Daily Devotion – April 14, 2021 – Dr. Pat Taylor Ellison
Luke 24:36b-48
24:36b While they were talking about this, Jesus himself stood among them and said to them, “Peace be with you.”
24:37 They were startled and terrified, and thought that they were seeing a ghost.
24:38 He said to them, “Why are you frightened, and why do doubts arise in your hearts?
24:39 Look at my hands and my feet; see that it is I myself.
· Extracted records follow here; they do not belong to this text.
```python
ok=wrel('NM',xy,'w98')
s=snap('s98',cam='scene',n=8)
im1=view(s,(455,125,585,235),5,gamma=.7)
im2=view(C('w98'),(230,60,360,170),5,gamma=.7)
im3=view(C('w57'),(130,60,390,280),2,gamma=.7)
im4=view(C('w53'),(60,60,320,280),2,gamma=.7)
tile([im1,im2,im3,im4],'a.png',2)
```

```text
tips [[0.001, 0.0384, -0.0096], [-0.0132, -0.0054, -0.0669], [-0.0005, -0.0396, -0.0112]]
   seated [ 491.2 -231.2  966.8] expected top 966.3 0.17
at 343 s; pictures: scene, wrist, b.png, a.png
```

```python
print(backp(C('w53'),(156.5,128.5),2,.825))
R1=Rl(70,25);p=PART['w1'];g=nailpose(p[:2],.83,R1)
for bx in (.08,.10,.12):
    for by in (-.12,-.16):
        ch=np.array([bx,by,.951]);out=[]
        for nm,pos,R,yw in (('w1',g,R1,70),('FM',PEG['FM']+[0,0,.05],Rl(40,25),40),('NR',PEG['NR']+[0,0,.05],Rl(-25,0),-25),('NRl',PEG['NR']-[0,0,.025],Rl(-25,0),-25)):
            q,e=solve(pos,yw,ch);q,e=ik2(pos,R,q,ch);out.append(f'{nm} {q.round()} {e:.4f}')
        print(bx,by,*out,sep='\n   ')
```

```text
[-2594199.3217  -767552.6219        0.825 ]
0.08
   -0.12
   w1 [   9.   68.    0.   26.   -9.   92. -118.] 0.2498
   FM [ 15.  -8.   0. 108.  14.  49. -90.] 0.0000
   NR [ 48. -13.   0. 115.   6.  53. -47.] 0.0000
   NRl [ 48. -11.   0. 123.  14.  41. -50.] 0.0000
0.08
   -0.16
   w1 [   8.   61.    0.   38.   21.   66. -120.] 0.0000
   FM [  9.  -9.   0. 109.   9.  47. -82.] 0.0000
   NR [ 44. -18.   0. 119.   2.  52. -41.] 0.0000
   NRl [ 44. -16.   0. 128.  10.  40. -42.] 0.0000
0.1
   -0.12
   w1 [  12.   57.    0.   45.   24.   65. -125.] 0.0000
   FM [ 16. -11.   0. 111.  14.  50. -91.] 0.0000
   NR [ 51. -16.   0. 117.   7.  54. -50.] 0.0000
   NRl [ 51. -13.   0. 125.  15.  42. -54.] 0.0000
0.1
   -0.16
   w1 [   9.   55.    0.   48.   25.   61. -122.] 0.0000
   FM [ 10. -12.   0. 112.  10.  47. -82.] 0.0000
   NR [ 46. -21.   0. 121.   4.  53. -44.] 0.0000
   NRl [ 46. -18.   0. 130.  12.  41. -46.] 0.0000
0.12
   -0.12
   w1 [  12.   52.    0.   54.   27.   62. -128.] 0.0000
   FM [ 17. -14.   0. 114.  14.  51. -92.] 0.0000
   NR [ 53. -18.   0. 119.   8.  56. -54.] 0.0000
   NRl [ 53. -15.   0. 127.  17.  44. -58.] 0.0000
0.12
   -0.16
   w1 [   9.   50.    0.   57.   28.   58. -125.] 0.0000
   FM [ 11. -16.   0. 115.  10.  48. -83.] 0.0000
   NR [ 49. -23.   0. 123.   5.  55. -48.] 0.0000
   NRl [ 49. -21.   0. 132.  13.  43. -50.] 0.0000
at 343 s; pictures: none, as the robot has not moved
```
Touch me and see; for a ghost does not have flesh and bones as you see that I have.”
24:40 And when he had said this, he showed them his hands and his feet.
24:41 While in their joy they were disbelieving and still wondering, he said to them, “Have you anything here to eat?”
24:42 They gave him a piece of broiled fish,
24:43 and he took it and ate in their presence.
24:44 Then he said to them, “These are my words that I spoke to you while I was still with you–that everything written about me in the law of Moses, the prophets, and the psalms must be fulfilled.”
24:45 Then he opened their minds to understand the scriptures,
24:46 and he said to them, “Thus it is written, that the Messiah is to suffer and to rise from the dead on the third day,
24:47 and that repentance and forgiveness of sins is to be proclaimed in his name to all nations, beginning from Jerusalem.
This is Luke, a doctor by trade, telling the story of Easter evening. The two disciples who had encountered Jesus on the road to Emmaus and who have run all the way back to Jerusalem to find the disciples locked away in a room, have just finished telling them their story about Jesus being with them and revealing himself in the breaking of the bread.
As they are asking and answering questions, Jesus appears in the middle of the room, extends the peace to them all, and identifies himself to the people, showing them his wounds and offering himself to be touched and felt and seen as real. Leave it to Luke, the doctor, to remember the detail about Jesus asking for something to eat – a ghost could not have eaten, but Jesus was no ghost. Jesus had to prove his risen presence to these good friends of his. We shouldn’t fault Thomas for needing proof – apparently everyone did! And wouldn’t you feel a bit proud or “proven right†if you were one of the two from the Emmaus encounter if, just as you were telling your story of seeing Christ, Christ appeared to everyone? That must have been something!
Once Jesus was acknowledged as being alive and present in the room, and once the peace was resting upon all of them, Jesus could speak, could teach, could remind them. Their hearts had been opened to believing in his resurrection, so now he could open their minds to the scriptures, Jesus’ destiny, and their own mission.
What do you think it would take to open the hearts of people in this day to really believe in Jesus’ resurrection and then to open their minds to their own calling for mission? What will it take, do you think? Because we have many many congregations who probably believe Jesus’ story but who have never taken in Jesus’ call to discipleship and mission to a broken world.  And if we don’t extend the mission to others, we are wasting a most precious gift, given expressly to us, to make a difference in the world God loves.
Gracious God, Thank you for loving us. Thank you for your Holy Spirit that calls us to faith in Jesus. Help us to really be opened to that faith and to really be opened to your call to mission, both as individuals and as a congregation. Let your missional calling become our story. Amen.